Esta tristeza no se apaga
Qué corta es la vida humana. Hacemos planes, dedicamos nuestro esfuerzo y tiempo a cosas sin sentido, perseguimos el éxito, el dinero y la aprobación de los demás. Y a quienes realmente nos aman, quienes nos dieron la vida, quienes nunca nos traicionarían, inexplicablemente los relegamos a un segundo plano…
Lo comprendí demasiado tarde.
Mi padre se fue pronto, y mi madre vivía únicamente por mí.
Mi padre falleció cuando yo aún era un niño. Murió a causa de una enfermedad grave, y casi no lo recuerdo. Solo mi madre siempre decía qué buen hombre era.
Nunca volvió a casarse.
—Solo a él amé —comentaba ella—. Y aún lo amo. Creo que algún día volveremos a encontrarnos.
La escuchaba contarme historias, veía cómo en sus ojos brillaba la luz al evocar el pasado. Ella creía en el amor, en el destino, en los cuentos de hadas.
Sin embargo, su vida tras la muerte de mi padre distó mucho de ser un cuento de hadas.
Yo era su único hijo, y ella me lo entregaba todo. Trabajaba, cuidaba de mí, se esforzaba para que no me faltara nada.
Y yo…
Olvidé que los padres no son eternos.
Me fui, empecé una nueva vida, y mi madre se quedó esperando.
Hace cinco años me casé y me trasladé a otra ciudad.
Tuvimos un hijo: Miguel.
La vida se aceleró. Familia, trabajo, y luego un segundo empleo; necesitaba ganar más, proveer para el niño, pensar en el futuro.
Llamaba a mi madre cada vez con menos frecuencia.
Solo la visitaba en las fiestas.
Ella siempre esperaba.
—Todo está bien, hijo —me decía—. Lo importante es que tú estás bien.

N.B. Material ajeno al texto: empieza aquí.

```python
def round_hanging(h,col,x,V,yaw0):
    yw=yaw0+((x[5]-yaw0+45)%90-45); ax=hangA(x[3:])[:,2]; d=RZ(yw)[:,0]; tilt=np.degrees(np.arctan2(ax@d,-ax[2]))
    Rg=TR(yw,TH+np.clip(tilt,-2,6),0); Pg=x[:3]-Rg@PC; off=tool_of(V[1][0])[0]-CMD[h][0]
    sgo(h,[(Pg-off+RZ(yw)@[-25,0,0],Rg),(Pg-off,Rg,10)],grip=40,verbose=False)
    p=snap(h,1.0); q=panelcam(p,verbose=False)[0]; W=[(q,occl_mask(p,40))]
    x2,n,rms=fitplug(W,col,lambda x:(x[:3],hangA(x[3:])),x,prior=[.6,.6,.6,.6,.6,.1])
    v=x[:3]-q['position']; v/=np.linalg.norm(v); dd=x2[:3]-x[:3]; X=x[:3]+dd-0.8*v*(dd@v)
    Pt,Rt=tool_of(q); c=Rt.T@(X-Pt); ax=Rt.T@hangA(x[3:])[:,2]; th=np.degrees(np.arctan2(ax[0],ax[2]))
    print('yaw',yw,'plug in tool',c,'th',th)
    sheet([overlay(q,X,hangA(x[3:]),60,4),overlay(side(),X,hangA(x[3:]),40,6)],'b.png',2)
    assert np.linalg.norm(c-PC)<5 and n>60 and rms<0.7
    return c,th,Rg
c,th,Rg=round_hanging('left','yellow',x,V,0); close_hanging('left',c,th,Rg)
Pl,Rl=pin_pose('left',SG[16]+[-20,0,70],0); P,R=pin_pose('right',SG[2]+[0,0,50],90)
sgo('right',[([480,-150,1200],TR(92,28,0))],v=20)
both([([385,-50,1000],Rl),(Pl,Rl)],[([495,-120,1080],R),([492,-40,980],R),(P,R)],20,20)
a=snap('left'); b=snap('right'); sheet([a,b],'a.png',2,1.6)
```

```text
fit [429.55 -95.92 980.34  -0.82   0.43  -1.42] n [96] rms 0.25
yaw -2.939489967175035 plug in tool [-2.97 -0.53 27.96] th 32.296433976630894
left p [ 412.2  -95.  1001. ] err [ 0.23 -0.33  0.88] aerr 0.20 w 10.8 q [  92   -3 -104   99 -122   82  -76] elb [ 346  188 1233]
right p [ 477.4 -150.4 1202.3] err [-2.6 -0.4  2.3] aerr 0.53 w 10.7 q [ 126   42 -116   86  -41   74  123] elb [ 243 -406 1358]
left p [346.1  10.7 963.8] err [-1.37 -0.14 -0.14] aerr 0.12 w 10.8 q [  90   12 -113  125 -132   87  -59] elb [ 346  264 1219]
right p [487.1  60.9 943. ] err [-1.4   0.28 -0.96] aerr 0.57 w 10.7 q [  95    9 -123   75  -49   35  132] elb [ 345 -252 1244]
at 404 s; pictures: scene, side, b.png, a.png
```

Y yo ni siquiera me daba cuenta de cómo pasaba el tiempo.
De cómo ella se iba.
La llamada que lo cambió todo
Unos días antes de Año Nuevo sonó el teléfono.
Vi un número desconocido.
—¿Aló?
Al otro lado, una voz temblorosa:
—Soy Juan, su vecino… Su madre ya no está…
Sufrió un infarto. Falleció en el hospital.
Escuché esas palabras, pero no lograba asimilarlo.
El mundo se desmoronó en un instante.
Me quedé allí, con el teléfono en la mano, sin saber qué hacer.
Y luego…
Las lágrimas comenzaron a fluir sin control.
Amargas, desgarradoras.
No lloraba solo por el dolor.
Lloraba también por la culpa.
Perdóname, mamá…
Perdona que no estuve a tu lado.
Perdona por no encontrar tiempo para decirte cuánto te amo.
Perdona porque te fuiste sola.
Ahora ya no estás, y la vida nunca será la misma.
Lo daría todo por recuperar un día. Una tarde. Una hora.
Pero el tiempo no vuelve.
Y decir “Te amo” llegó demasiado tarde.